En juillet 2020, des attaquants ont compromis les outils internes de Twitter en convainquant des employés par téléphone de leur transmettre leurs accès. 130 comptes de personnalités mondiales (Barack Obama, Elon Musk, Joe Biden) ont été utilisés pour une arnaque au Bitcoin ayant rapporté 120 000 dollars en quelques heures. L'attaque n'a exploité aucune vulnérabilité technique — uniquement des informations récoltées sur les réseaux sociaux pour cibler les bons employés avec les bons prétextes.

MGM Resorts 2023 — LinkedIn comme point de départ

Le groupe Scattered Spider a identifié un responsable IT de MGM sur LinkedIn, puis a appelé le helpdesk en usurpant son identité. Sans aucune exploitation technique, les attaquants ont obtenu des accès suffisants pour déployer un ransomware paralysant les opérations hôtelières pendant plusieurs semaines. Les pertes estimées dépassent 100 millions de dollars. La compromission initiale a duré moins de 10 minutes.

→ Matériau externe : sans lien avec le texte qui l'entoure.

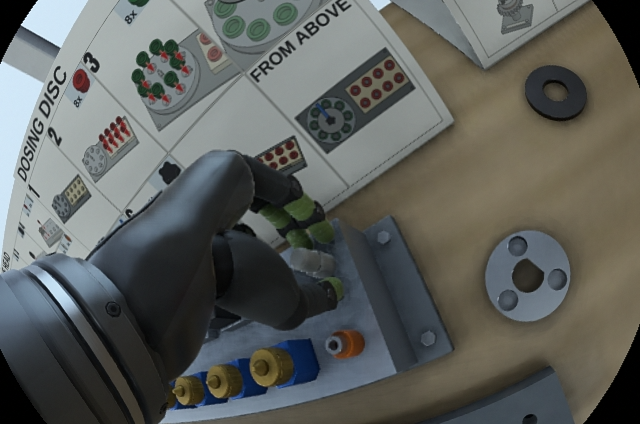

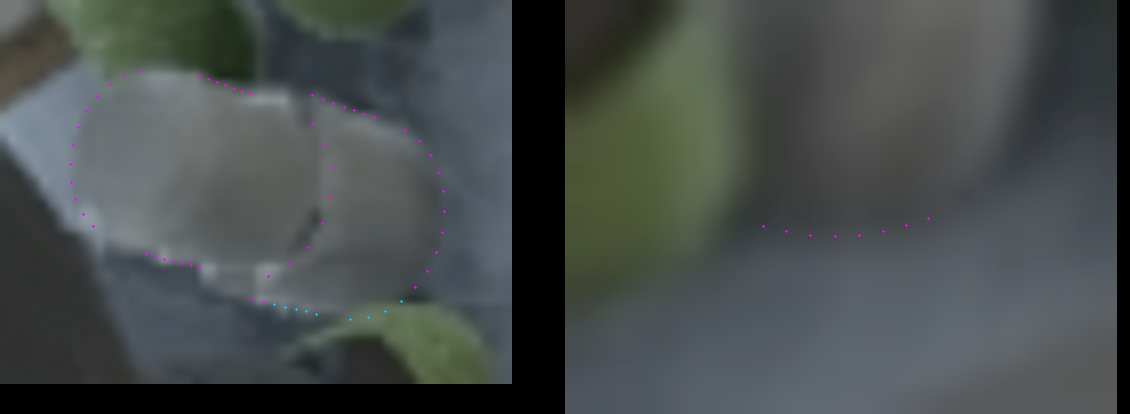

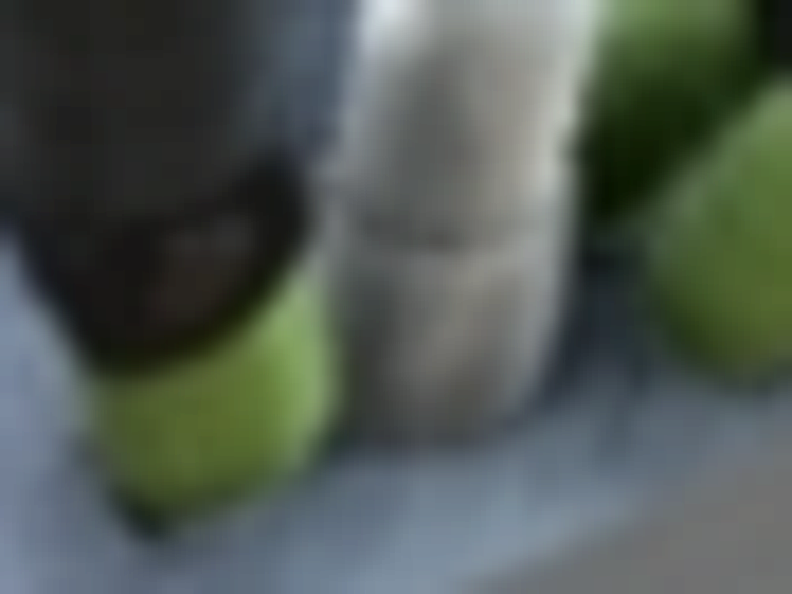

Bundestag 2015 — OSINT préparatoire

L'attaque APT contre le Parlement allemand a été précédée d'une phase intensive de collecte d'informations via les réseaux sociaux professionnels pour identifier les cibles les plus accessibles au sein des équipes techniques. Les profils LinkedIn et Xing des employés ont permis de cartographier précisément qui contacter, comment et avec quel prétexte. L'attaque a permis de subtiliser 16 gigaoctets de données parlementaires.

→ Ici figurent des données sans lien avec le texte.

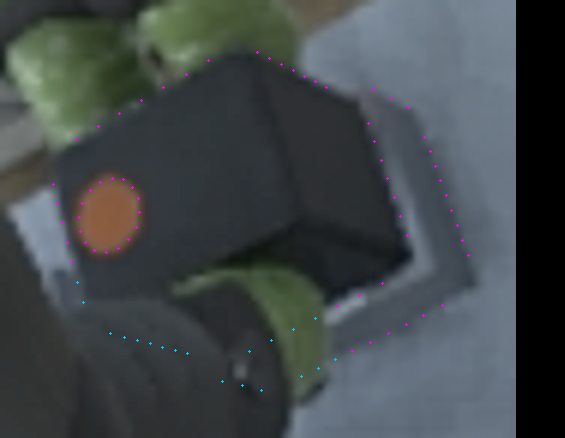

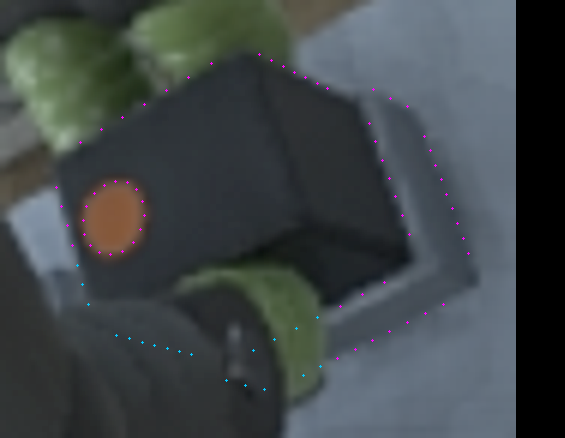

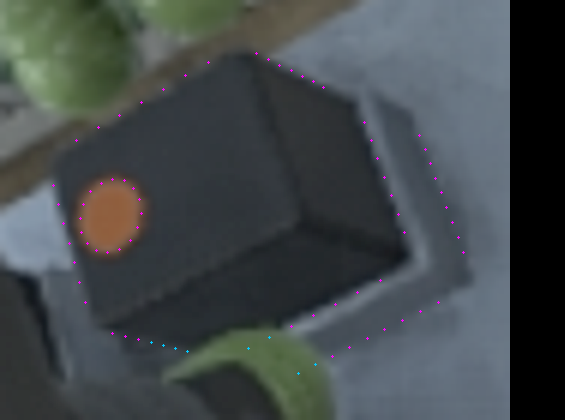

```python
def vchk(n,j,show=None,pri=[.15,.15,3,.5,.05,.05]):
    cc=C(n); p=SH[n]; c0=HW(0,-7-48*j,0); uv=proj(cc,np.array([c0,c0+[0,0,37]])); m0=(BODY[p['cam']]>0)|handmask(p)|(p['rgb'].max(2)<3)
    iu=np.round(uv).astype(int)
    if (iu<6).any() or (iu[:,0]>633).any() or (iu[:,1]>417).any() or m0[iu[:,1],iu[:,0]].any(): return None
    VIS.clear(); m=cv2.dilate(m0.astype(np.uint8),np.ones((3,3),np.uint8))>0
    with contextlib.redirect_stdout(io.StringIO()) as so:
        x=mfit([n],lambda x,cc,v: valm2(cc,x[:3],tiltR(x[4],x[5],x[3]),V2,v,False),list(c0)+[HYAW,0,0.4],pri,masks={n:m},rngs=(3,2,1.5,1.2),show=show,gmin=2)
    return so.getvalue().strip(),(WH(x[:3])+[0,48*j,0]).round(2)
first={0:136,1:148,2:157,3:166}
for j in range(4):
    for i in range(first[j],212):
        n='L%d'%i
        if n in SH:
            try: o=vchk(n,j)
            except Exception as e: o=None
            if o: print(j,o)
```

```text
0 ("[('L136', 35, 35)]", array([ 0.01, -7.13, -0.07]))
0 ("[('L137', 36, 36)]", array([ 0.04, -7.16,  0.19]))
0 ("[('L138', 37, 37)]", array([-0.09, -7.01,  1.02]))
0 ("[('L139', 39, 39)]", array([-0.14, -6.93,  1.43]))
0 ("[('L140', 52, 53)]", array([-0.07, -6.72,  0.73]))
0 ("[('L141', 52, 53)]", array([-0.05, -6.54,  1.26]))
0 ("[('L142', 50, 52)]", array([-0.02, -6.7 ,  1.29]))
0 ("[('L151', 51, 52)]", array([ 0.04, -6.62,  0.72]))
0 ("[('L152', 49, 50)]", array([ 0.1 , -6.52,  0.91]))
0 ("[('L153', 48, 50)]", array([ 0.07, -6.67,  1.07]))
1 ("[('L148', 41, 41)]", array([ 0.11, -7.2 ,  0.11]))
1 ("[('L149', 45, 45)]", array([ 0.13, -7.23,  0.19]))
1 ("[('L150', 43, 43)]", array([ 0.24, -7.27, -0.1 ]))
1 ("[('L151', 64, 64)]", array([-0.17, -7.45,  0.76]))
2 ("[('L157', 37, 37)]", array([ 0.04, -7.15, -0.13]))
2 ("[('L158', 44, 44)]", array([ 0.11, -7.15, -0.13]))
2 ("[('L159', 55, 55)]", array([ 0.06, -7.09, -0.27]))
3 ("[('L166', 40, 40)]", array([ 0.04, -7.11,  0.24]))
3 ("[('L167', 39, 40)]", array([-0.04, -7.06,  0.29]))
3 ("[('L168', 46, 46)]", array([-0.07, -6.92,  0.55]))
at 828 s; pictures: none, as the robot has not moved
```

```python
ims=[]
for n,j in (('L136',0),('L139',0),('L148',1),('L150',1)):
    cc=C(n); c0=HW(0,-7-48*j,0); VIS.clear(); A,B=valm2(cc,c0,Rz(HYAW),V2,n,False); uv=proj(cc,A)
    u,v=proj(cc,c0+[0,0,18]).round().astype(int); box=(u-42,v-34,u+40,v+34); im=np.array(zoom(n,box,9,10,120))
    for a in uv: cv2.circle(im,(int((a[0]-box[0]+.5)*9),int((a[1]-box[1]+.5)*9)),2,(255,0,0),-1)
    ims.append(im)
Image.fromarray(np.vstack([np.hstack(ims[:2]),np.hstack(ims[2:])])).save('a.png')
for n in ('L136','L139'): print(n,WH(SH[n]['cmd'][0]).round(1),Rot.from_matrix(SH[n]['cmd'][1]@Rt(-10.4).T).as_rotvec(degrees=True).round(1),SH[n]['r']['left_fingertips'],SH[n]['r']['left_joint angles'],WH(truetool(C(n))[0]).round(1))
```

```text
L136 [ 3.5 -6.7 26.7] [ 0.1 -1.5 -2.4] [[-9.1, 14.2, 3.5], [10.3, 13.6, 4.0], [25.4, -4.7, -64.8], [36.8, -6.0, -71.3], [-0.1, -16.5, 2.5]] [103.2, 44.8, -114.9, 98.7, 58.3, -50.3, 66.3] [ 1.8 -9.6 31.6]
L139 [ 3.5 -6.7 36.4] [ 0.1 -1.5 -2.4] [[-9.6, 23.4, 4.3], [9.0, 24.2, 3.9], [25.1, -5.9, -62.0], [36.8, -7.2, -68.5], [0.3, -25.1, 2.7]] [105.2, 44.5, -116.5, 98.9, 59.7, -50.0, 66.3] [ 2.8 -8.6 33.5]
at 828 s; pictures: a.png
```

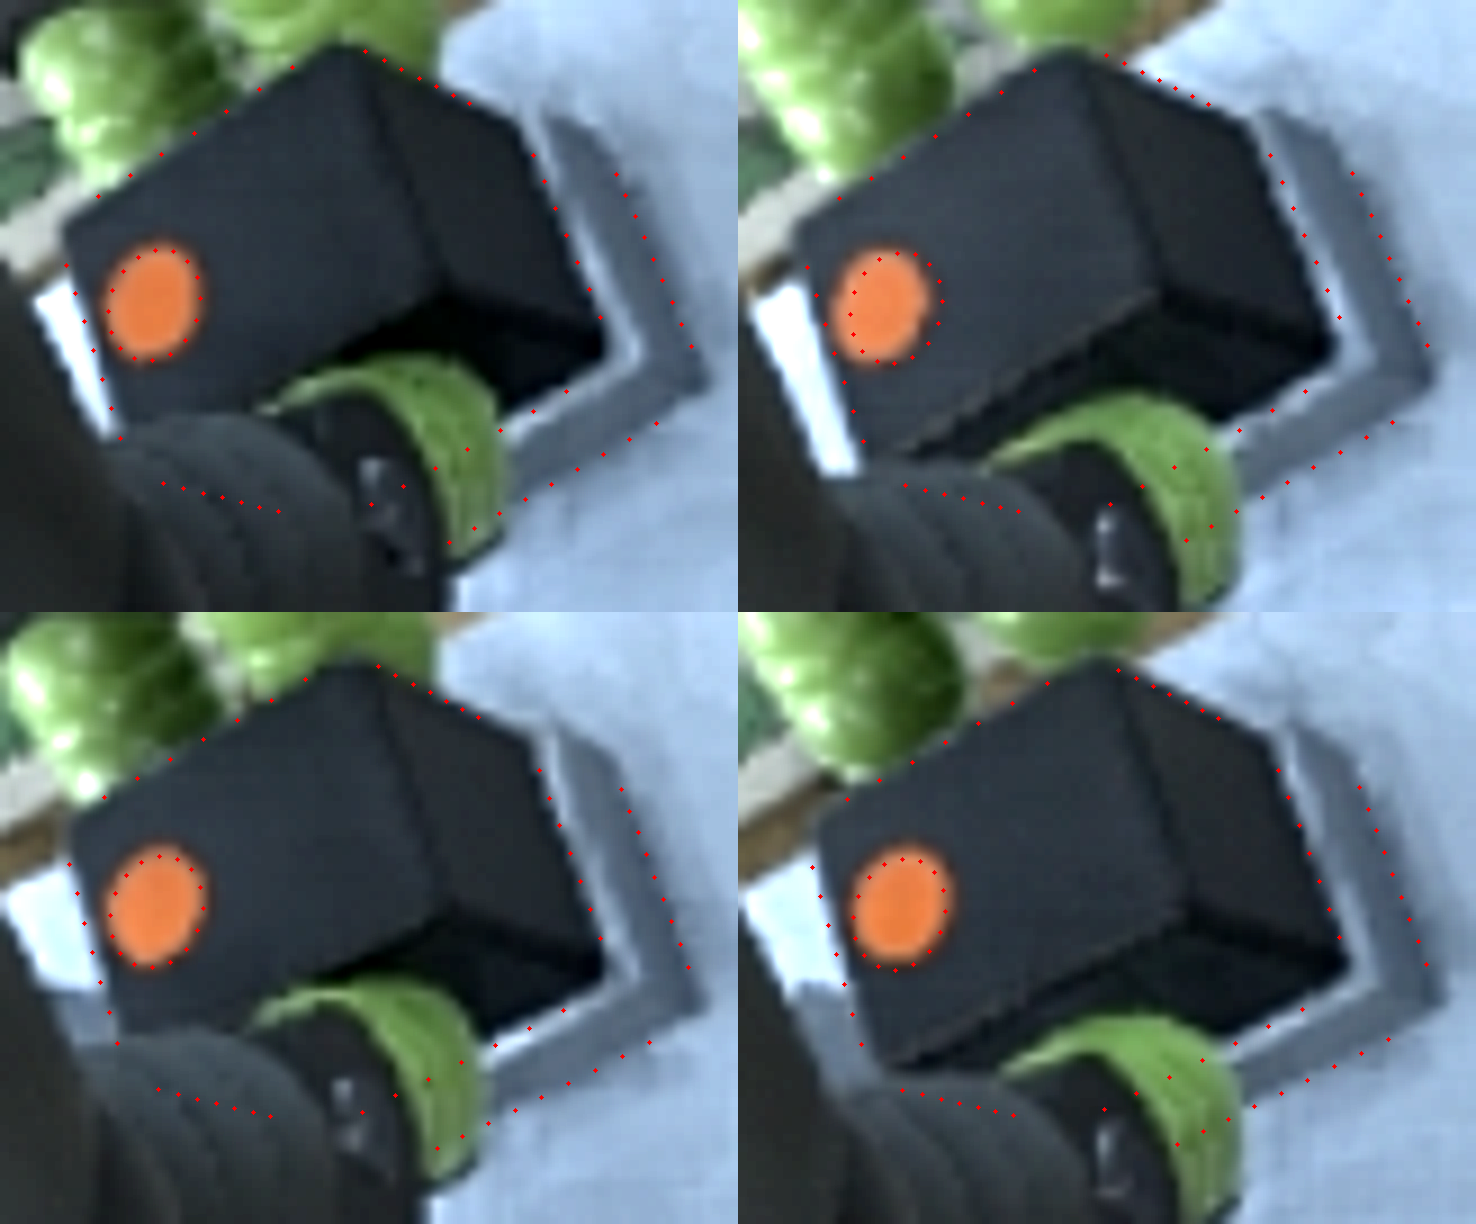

États-Unis — Colonial Pipeline et les offres d'emploi comme renseignement

L'analyse des offres d'emploi publiées par Colonial Pipeline avant l'attaque de 2021 a révélé des détails précis sur l'architecture hybride IT/OT de l'entreprise. Ce type d'OSINT (Open Source Intelligence) est désormais systématiquement exploité par les groupes ransomware professionnels pour évaluer la valeur d'une cible et identifier ses points faibles avant d'engager une intrusion.

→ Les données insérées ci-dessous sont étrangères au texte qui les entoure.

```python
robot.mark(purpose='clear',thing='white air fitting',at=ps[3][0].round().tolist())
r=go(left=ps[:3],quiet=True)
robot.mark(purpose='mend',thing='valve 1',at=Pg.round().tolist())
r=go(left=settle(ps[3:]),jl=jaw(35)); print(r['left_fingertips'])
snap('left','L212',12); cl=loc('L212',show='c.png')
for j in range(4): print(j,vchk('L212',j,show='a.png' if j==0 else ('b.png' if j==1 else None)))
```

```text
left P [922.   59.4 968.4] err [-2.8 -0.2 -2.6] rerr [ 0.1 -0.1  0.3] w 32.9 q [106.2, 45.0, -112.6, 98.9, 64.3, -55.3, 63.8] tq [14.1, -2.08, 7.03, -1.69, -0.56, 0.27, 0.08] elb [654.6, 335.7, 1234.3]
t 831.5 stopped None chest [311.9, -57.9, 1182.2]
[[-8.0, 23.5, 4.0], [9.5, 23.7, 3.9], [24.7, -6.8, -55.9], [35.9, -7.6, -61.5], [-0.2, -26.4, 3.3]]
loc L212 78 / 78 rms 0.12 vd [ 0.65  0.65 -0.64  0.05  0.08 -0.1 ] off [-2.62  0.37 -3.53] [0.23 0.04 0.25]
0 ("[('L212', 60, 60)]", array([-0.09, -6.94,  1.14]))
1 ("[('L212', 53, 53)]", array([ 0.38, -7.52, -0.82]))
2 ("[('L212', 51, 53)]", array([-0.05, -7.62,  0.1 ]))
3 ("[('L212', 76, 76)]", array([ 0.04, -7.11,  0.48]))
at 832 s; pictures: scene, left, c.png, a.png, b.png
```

Royaume-Uni — British Army, comptes institutionnels détournés (2022)

Les comptes Twitter et YouTube officiels de l'armée britannique ont été compromis en juillet 2022 et utilisés pendant plusieurs heures pour diffuser des arnaques aux cryptomonnaies. L'incident a mis en évidence l'absence de procédures de sécurité robustes pour les comptes institutionnels à haute visibilité. La restauration des comptes et la gestion de crise ont mobilisé plusieurs équipes pendant 48 heures.

Corée du Nord — Lazarus Group et le recrutement fictif sur LinkedIn

Le groupe Lazarus, associé aux services de renseignement nord-coréens, utilise systématiquement de faux profils de recruteurs sur LinkedIn pour approcher les employés d'entreprises ciblées. En 2022, cette technique a conduit à la compromission d'un développeur de Ronin Network (Axie Infinity), entraînant un vol de 620 millions de dollars en cryptomonnaies. Le vecteur initial était un document PDF transmis via LinkedIn.